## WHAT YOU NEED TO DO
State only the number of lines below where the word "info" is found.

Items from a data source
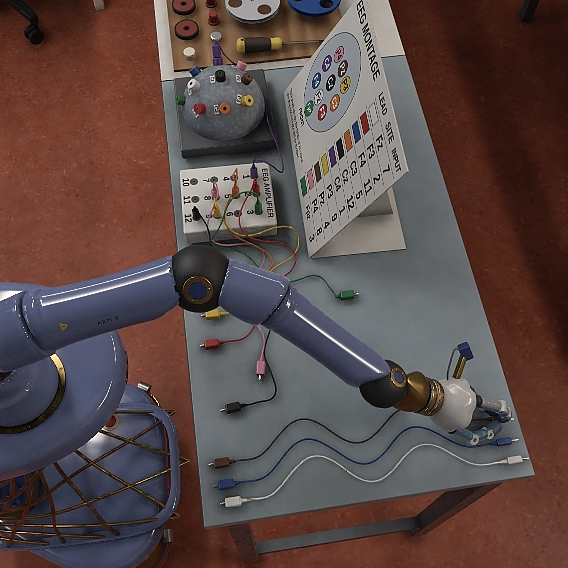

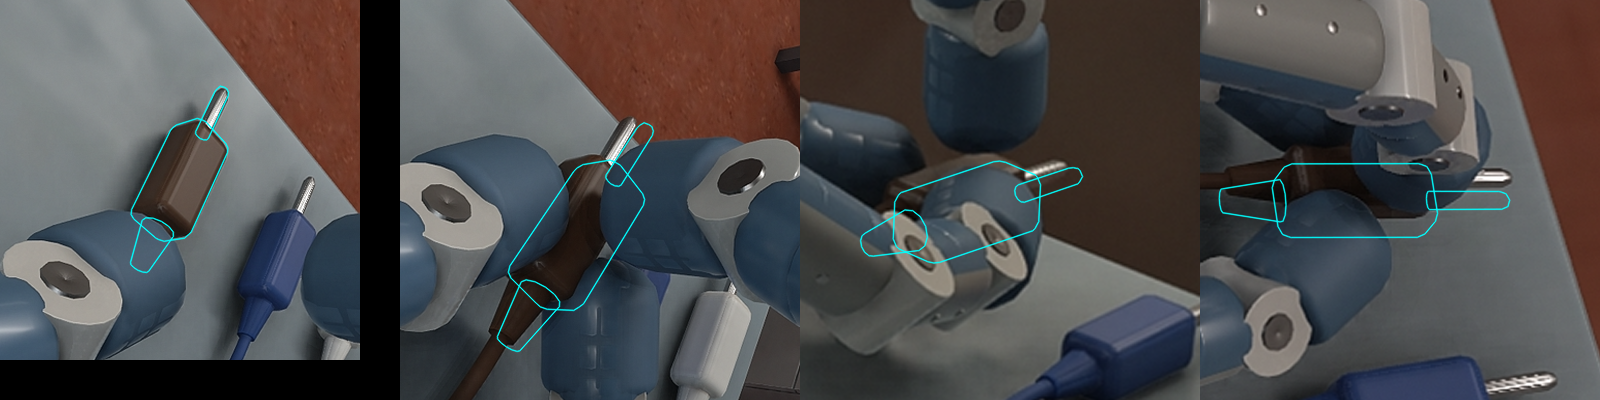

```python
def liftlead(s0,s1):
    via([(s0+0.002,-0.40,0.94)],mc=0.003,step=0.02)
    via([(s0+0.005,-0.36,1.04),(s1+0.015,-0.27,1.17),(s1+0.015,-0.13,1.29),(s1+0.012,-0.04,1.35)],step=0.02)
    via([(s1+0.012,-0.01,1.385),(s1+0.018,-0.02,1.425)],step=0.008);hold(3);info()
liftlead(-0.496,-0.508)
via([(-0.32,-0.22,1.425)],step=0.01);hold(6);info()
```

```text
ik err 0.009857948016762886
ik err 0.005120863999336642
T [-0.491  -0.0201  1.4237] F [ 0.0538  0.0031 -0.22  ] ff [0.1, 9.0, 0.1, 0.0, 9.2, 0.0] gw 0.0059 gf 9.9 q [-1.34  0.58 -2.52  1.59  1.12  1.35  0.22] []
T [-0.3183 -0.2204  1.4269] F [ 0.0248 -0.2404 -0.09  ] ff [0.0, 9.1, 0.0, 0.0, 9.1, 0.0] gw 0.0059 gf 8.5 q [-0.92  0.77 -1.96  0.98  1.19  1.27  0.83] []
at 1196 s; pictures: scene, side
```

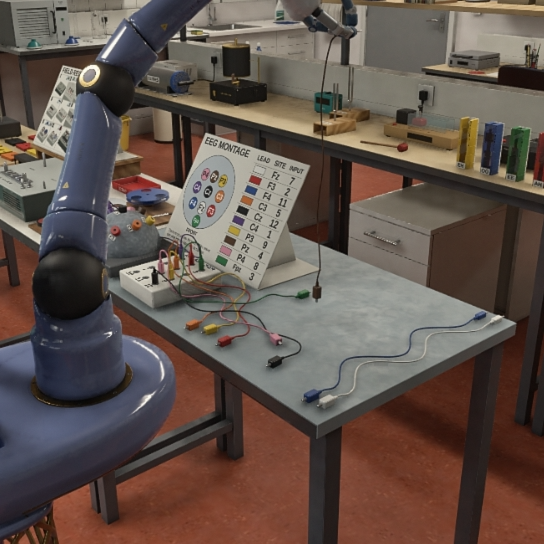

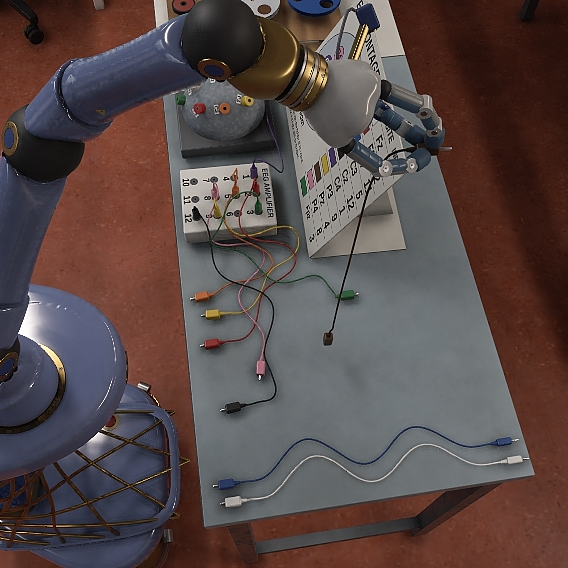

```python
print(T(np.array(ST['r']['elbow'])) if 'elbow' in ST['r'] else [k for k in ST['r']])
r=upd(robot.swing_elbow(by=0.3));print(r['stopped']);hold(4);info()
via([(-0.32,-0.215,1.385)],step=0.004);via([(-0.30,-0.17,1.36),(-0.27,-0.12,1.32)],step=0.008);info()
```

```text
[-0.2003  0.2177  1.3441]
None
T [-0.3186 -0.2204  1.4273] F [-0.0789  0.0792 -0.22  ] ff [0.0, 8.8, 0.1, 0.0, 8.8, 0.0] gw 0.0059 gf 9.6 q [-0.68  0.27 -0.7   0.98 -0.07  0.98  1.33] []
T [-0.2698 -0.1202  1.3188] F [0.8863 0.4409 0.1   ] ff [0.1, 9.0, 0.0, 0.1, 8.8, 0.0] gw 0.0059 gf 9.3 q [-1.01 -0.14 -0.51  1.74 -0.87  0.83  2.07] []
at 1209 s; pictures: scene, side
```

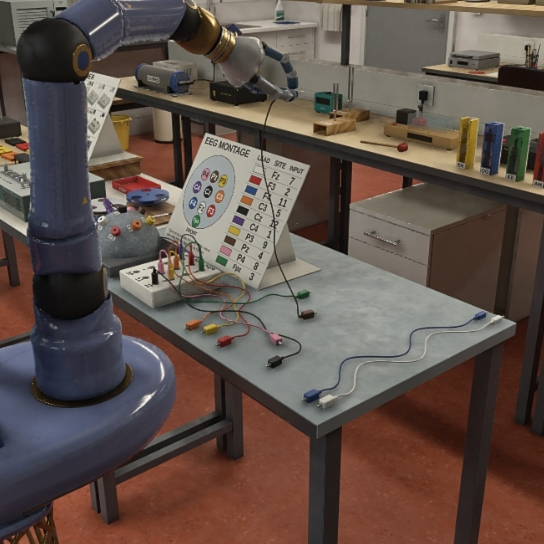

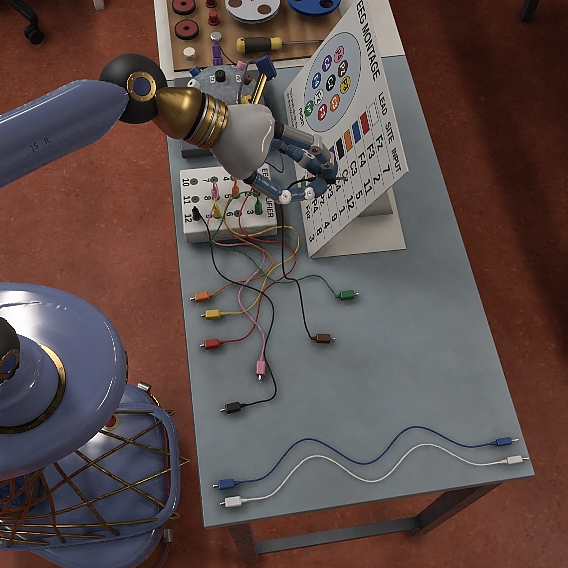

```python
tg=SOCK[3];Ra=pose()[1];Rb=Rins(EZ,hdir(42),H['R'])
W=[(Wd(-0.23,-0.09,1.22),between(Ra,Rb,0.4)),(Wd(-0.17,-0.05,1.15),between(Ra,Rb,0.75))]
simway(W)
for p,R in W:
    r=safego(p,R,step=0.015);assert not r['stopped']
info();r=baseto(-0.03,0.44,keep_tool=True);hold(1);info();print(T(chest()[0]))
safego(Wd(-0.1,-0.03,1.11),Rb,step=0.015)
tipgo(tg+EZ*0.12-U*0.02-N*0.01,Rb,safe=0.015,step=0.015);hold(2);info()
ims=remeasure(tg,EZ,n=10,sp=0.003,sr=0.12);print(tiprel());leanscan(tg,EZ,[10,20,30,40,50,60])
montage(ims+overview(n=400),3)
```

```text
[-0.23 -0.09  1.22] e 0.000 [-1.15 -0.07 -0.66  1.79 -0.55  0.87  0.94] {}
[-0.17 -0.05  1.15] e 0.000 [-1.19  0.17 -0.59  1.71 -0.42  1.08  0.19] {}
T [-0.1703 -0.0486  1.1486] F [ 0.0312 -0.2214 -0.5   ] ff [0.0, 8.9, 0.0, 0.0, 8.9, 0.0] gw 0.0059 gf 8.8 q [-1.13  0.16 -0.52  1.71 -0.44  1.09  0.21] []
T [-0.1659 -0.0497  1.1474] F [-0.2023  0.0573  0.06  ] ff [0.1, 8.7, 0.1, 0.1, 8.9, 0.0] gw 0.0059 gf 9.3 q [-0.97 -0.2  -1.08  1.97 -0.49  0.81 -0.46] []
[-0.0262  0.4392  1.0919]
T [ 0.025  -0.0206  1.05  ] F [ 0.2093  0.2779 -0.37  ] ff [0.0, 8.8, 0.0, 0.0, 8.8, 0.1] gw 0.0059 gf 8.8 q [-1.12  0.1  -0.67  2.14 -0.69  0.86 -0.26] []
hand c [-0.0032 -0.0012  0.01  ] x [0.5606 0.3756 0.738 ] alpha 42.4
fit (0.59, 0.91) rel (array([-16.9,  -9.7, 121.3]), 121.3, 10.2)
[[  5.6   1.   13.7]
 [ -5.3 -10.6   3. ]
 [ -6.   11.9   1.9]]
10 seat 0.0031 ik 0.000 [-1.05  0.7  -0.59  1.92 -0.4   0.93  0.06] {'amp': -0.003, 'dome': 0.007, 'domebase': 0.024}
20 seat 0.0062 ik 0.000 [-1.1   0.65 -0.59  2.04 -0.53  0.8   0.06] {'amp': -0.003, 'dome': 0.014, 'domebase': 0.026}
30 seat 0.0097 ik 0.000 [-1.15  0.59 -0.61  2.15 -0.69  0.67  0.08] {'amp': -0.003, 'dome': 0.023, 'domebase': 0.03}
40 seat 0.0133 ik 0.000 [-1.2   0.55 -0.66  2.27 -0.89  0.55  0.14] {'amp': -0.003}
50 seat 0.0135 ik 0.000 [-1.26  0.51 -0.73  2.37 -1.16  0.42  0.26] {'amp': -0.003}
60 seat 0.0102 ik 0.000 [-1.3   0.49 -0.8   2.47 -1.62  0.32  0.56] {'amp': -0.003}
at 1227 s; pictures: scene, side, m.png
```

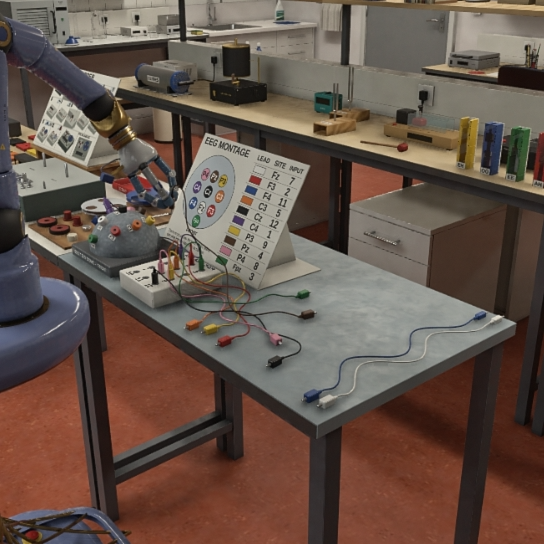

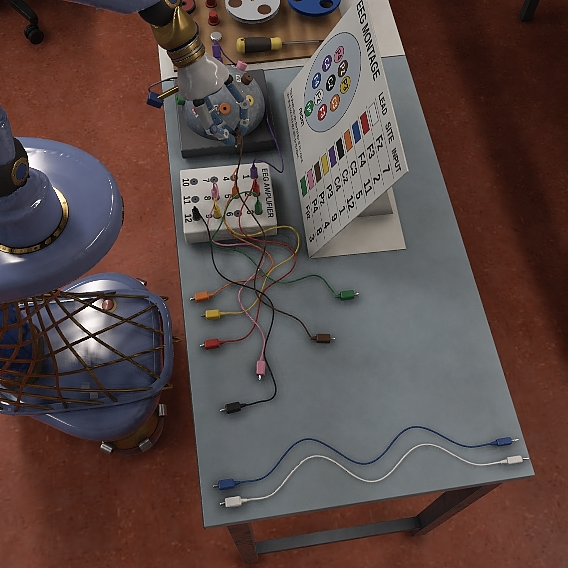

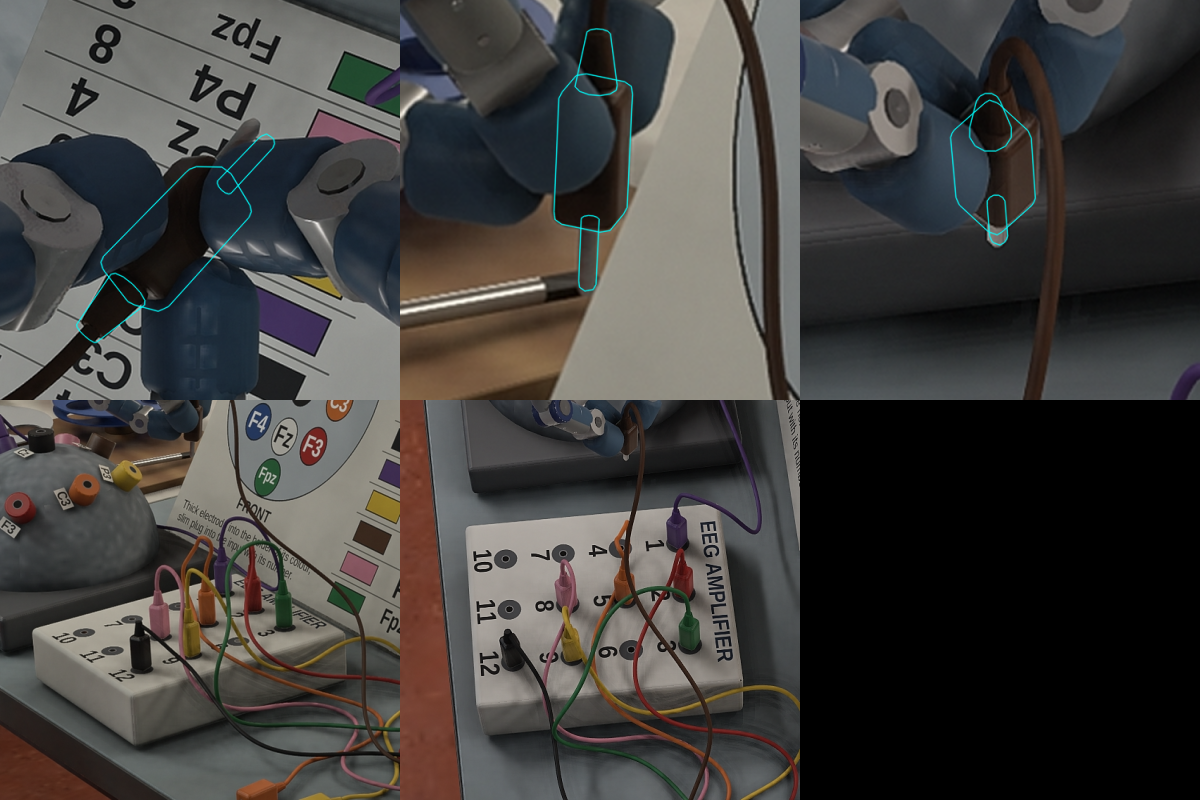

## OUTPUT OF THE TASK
6